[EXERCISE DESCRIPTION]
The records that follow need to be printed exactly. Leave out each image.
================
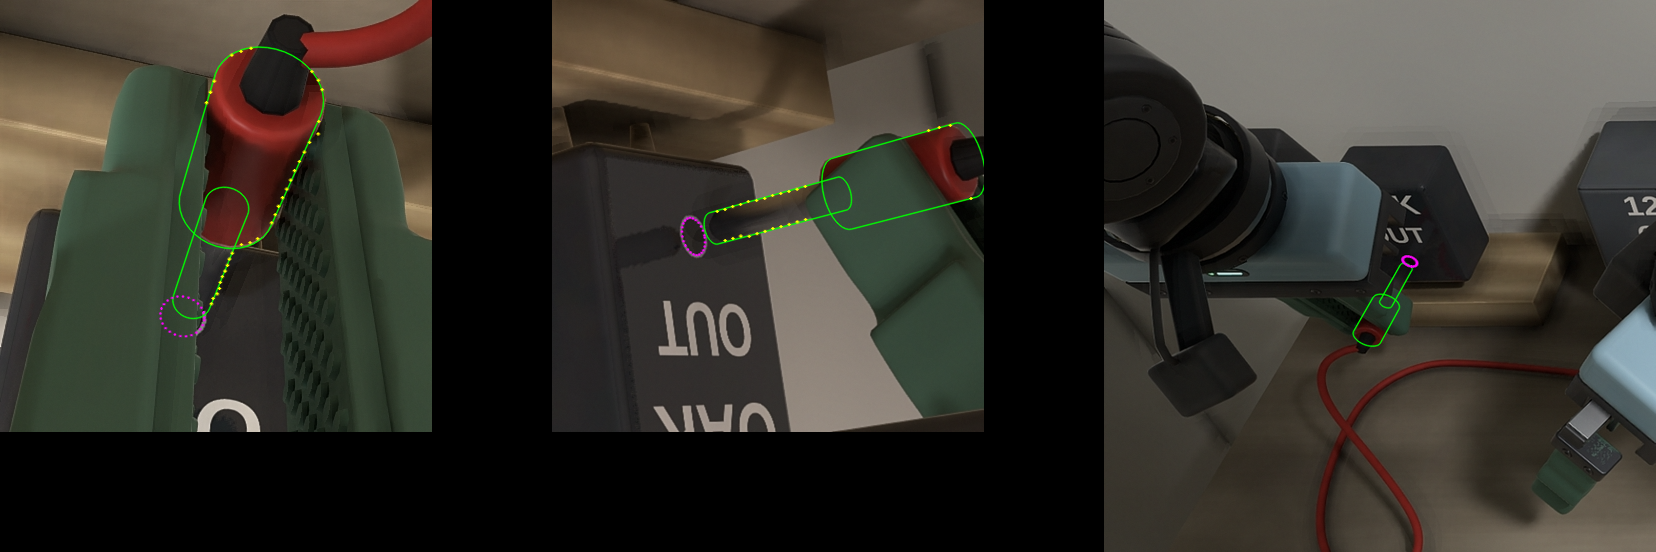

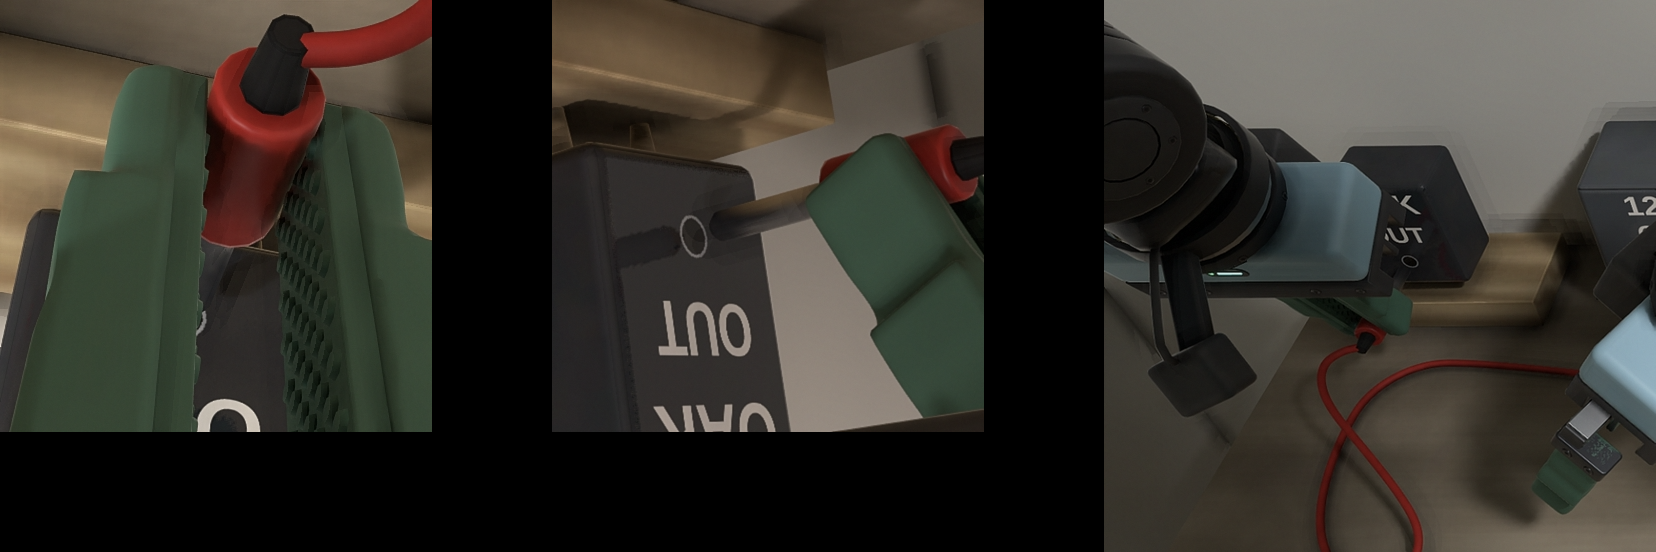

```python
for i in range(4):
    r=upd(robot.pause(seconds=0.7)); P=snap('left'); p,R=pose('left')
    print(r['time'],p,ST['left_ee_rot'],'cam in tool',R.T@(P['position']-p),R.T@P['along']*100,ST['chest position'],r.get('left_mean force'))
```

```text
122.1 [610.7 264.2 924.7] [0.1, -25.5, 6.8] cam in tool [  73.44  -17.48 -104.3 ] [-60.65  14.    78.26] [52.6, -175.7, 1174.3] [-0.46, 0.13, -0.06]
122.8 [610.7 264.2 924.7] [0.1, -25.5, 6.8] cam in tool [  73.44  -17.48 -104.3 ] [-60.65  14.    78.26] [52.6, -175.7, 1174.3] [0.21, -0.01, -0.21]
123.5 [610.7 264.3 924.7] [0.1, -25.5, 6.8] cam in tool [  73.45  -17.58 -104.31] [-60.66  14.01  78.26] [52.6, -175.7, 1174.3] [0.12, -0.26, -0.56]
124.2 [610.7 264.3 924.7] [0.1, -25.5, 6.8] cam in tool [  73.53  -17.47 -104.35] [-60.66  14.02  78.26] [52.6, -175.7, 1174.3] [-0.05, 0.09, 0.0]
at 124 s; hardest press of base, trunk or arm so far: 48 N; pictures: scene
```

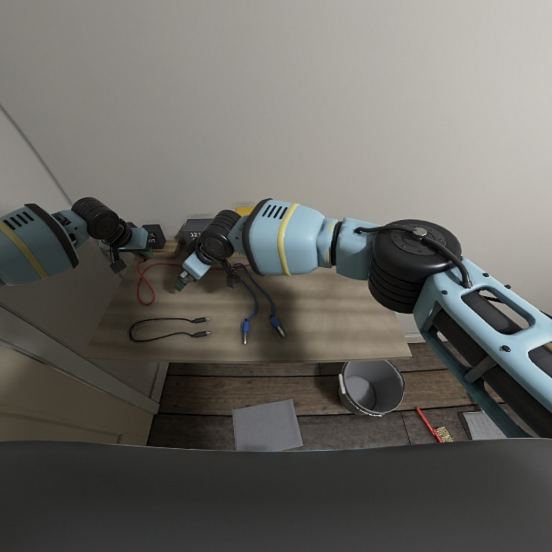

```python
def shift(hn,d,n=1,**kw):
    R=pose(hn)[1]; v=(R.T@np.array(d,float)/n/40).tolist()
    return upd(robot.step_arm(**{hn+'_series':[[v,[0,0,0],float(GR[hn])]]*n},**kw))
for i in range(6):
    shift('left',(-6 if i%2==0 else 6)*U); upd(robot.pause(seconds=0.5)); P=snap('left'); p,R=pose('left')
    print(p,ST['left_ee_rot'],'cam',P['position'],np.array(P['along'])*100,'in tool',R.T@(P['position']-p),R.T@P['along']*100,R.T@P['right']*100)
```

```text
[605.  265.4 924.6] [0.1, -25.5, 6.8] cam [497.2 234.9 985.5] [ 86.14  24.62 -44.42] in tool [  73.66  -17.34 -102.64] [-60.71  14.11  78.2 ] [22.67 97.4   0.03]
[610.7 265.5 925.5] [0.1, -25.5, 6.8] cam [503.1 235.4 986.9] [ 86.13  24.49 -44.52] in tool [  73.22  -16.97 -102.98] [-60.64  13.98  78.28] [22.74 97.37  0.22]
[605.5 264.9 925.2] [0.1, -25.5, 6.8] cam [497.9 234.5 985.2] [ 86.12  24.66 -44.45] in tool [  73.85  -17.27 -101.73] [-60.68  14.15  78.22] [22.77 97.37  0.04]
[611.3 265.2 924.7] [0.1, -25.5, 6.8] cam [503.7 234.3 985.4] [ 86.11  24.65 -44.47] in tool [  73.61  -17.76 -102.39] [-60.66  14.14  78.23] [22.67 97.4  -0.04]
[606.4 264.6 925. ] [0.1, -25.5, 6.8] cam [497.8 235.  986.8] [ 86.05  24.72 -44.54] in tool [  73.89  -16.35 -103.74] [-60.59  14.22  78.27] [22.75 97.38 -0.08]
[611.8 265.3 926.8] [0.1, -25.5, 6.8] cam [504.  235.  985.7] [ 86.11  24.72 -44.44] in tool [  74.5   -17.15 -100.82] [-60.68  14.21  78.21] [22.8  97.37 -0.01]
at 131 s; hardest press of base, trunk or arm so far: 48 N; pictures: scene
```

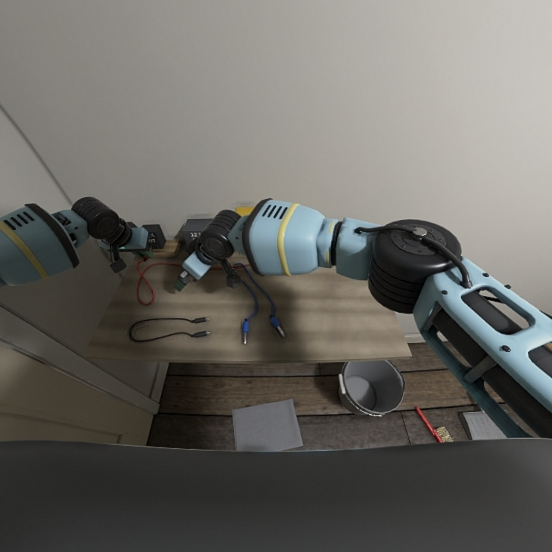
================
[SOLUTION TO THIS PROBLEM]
```python
for i in range(4):
    r=upd(robot.pause(seconds=0.7)); P=snap('left'); p,R=pose('left')
    print(r['time'],p,ST['left_ee_rot'],'cam in tool',R.T@(P['position']-p),R.T@P['along']*100,ST['chest position'],r.get('left_mean force'))
```

```text
122.1 [610.7 264.2 924.7] [0.1, -25.5, 6.8] cam in tool [  73.44  -17.48 -104.3 ] [-60.65  14.    78.26] [52.6, -175.7, 1174.3] [-0.46, 0.13, -0.06]
122.8 [610.7 264.2 924.7] [0.1, -25.5, 6.8] cam in tool [  73.44  -17.48 -104.3 ] [-60.65  14.    78.26] [52.6, -175.7, 1174.3] [0.21, -0.01, -0.21]
123.5 [610.7 264.3 924.7] [0.1, -25.5, 6.8] cam in tool [  73.45  -17.58 -104.31] [-60.66  14.01  78.26] [52.6, -175.7, 1174.3] [0.12, -0.26, -0.56]
124.2 [610.7 264.3 924.7] [0.1, -25.5, 6.8] cam in tool [  73.53  -17.47 -104.35] [-60.66  14.02  78.26] [52.6, -175.7, 1174.3] [-0.05, 0.09, 0.0]
at 124 s; hardest press of base, trunk or arm so far: 48 N; pictures: scene
```


```python
def shift(hn,d,n=1,**kw):
    R=pose(hn)[1]; v=(R.T@np.array(d,float)/n/40).tolist()
    return upd(robot.step_arm(**{hn+'_series':[[v,[0,0,0],float(GR[hn])]]*n},**kw))
for i in range(6):
    shift('left',(-6 if i%2==0 else 6)*U); upd(robot.pause(seconds=0.5)); P=snap('left'); p,R=pose('left')
    print(p,ST['left_ee_rot'],'cam',P['position'],np.array(P['along'])*100,'in tool',R.T@(P['position']-p),R.T@P['along']*100,R.T@P['right']*100)
```

```text
[605.  265.4 924.6] [0.1, -25.5, 6.8] cam [497.2 234.9 985.5] [ 86.14  24.62 -44.42] in tool [  73.66  -17.34 -102.64] [-60.71  14.11  78.2 ] [22.67 97.4   0.03]
[610.7 265.5 925.5] [0.1, -25.5, 6.8] cam [503.1 235.4 986.9] [ 86.13  24.49 -44.52] in tool [  73.22  -16.97 -102.98] [-60.64  13.98  78.28] [22.74 97.37  0.22]
[605.5 264.9 925.2] [0.1, -25.5, 6.8] cam [497.9 234.5 985.2] [ 86.12  24.66 -44.45] in tool [  73.85  -17.27 -101.73] [-60.68  14.15  78.22] [22.77 97.37  0.04]
[611.3 265.2 924.7] [0.1, -25.5, 6.8] cam [503.7 234.3 985.4] [ 86.11  24.65 -44.47] in tool [  73.61  -17.76 -102.39] [-60.66  14.14  78.23] [22.67 97.4  -0.04]
[606.4 264.6 925. ] [0.1, -25.5, 6.8] cam [497.8 235.  986.8] [ 86.05  24.72 -44.54] in tool [  73.89  -16.35 -103.74] [-60.59  14.22  78.27] [22.75 97.38 -0.08]
[611.8 265.3 926.8] [0.1, -25.5, 6.8] cam [504.  235.  985.7] [ 86.11  24.72 -44.44] in tool [  74.5   -17.15 -100.82] [-60.68  14.21  78.21] [22.8  97.37 -0.01]
at 131 s; hardest press of base, trunk or arm so far: 48 N; pictures: scene
```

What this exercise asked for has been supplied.